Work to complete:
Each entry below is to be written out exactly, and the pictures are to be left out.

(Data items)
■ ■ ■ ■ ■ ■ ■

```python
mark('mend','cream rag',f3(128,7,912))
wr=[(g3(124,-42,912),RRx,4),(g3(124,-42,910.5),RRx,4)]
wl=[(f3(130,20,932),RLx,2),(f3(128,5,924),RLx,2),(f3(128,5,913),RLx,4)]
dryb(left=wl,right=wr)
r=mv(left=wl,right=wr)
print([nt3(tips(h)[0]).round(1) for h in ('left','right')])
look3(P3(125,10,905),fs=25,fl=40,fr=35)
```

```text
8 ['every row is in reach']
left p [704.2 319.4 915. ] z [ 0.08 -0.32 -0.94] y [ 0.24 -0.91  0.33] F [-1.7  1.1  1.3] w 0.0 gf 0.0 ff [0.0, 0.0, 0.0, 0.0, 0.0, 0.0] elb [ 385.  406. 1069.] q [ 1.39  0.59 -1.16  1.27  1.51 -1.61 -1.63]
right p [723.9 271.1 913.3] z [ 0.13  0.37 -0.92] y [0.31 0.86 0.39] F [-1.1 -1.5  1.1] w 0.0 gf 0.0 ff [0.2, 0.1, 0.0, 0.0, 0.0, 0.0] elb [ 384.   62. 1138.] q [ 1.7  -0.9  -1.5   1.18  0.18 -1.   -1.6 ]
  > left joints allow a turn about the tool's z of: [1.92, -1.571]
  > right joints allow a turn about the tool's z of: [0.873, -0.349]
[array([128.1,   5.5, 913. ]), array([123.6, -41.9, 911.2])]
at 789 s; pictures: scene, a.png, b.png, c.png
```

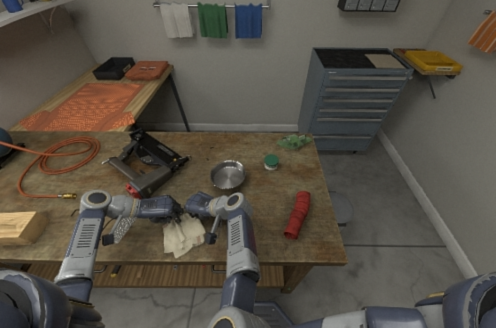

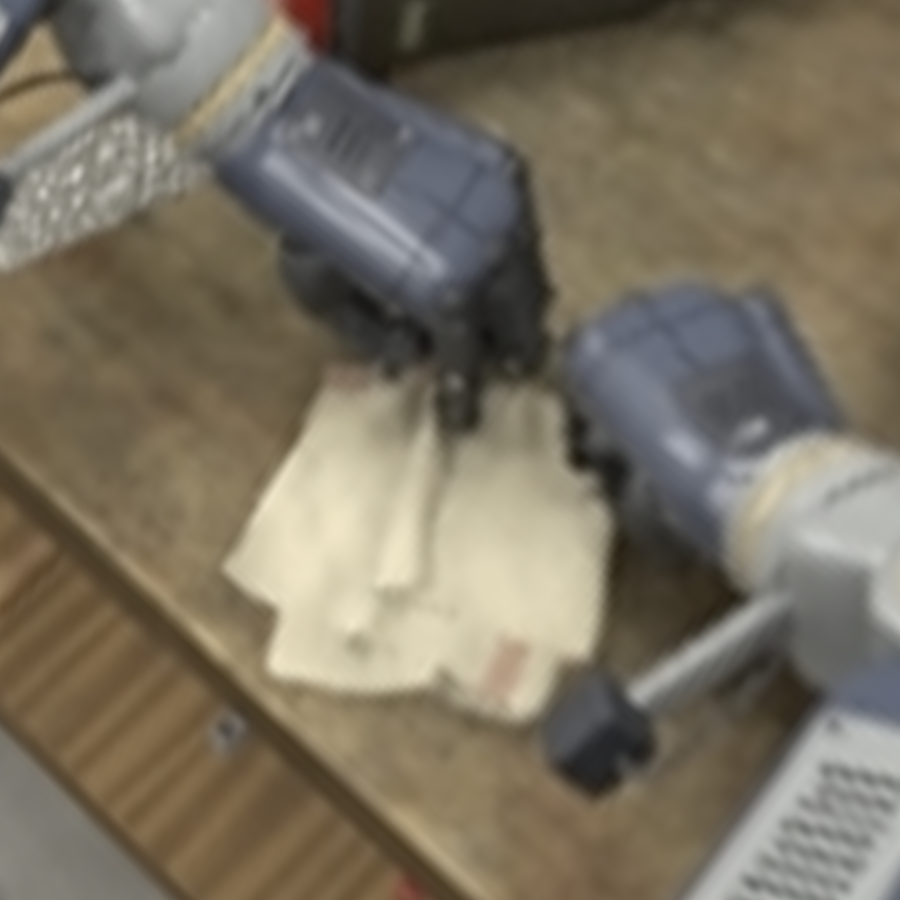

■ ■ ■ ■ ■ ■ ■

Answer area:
```python
mark('mend','cream rag',f3(128,7,912))
wr=[(g3(124,-42,912),RRx,4),(g3(124,-42,910.5),RRx,4)]
wl=[(f3(130,20,932),RLx,2),(f3(128,5,924),RLx,2),(f3(128,5,913),RLx,4)]
dryb(left=wl,right=wr)
r=mv(left=wl,right=wr)
print([nt3(tips(h)[0]).round(1) for h in ('left','right')])
look3(P3(125,10,905),fs=25,fl=40,fr=35)
```

```text
8 ['every row is in reach']
left p [704.2 319.4 915. ] z [ 0.08 -0.32 -0.94] y [ 0.24 -0.91  0.33] F [-1.7  1.1  1.3] w 0.0 gf 0.0 ff [0.0, 0.0, 0.0, 0.0, 0.0, 0.0] elb [ 385.  406. 1069.] q [ 1.39  0.59 -1.16  1.27  1.51 -1.61 -1.63]
right p [723.9 271.1 913.3] z [ 0.13  0.37 -0.92] y [0.31 0.86 0.39] F [-1.1 -1.5  1.1] w 0.0 gf 0.0 ff [0.2, 0.1, 0.0, 0.0, 0.0, 0.0] elb [ 384.   62. 1138.] q [ 1.7  -0.9  -1.5   1.18  0.18 -1.   -1.6 ]
  > left joints allow a turn about the tool's z of: [1.92, -1.571]
  > right joints allow a turn about the tool's z of: [0.873, -0.349]
[array([128.1,   5.5, 913. ]), array([123.6, -41.9, 911.2])]
at 789 s; pictures: scene, a.png, b.png, c.png
```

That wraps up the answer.